As a friend pointed out years ago, films and popular conception rarely seem to properly grasp what Wells was getting at in his books. Wells was really doing Swiftian satire at the end of The Island of Dr. Moreau, with Prendick seeing savage insights into human behavior among the beasts after moreau’s death, and doing a Gulliver/Houyhnym thing after returning to civilization.

The book makes it clear that the surgery was done without anesthesia. (:eek:)

The book (and films) Nineteen Eighty-Four. First of all, it’s often misrepresented as “1984”, but I guess new editions on Amazon spell it that way now so it’s ok. Just another example of history being erased I suppose.

More importantly, it’s not a cautionary tale about government surveillance. Surveillance technology features prominently in the book, but that’s only a small part of it. The book is a cautionary tale about human nature. It describes a stagnant xenophobic society where people willingly give up their freedom in the name of (perceived) safety and conformity. They will conveniently ignore any facts or figures that doesn’t reconcile with the party message, even as they create that message themselves (so-called “doublethink”).
But most people just say “it’s like 1984” whenever someone invents a better CCTV camera.
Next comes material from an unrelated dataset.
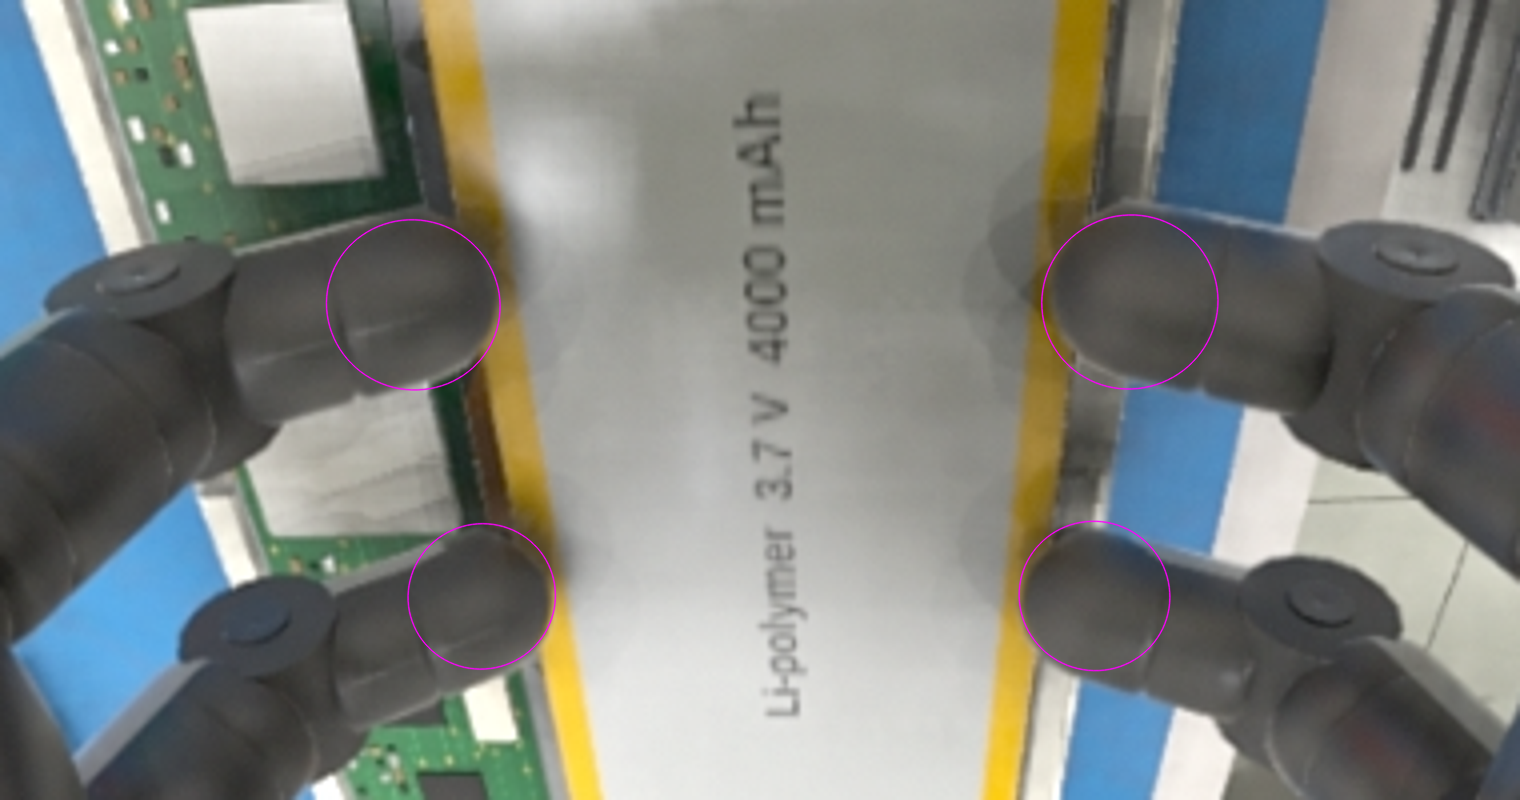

I think you’re both right. They are creating artificial worlds so it is a sort of VR technology. But it’s creating by tapping into a persons subconscious while they are sleeping, causing them to experience the VR world as a dream.

Also, IMHO I’m glad they limited any crazy psychedelic dreamscape stuff, even if that’s not really how people dream. Dreams “feel” real, regardless of how bizarre they are, but films about bizarre dreams do not.
Or to quote another expert on VR:
“Have you ever had a dream, Neo, that you were so sure was real? What if you were unable to wake from that dream? How would you know the difference between the dream world and the real world?”
-Morpheus, The Matrix

Atlas Shrugged is not about “screw the poor”. It is a cautionary tale against the corrupting nature of collectivism. That when people feel entitled to take from those who create to give to those who can’t or won’t, it ultimately hurts the poor by destroying the businesses they could have worked for, stopping production on the products and services they could have benefited from.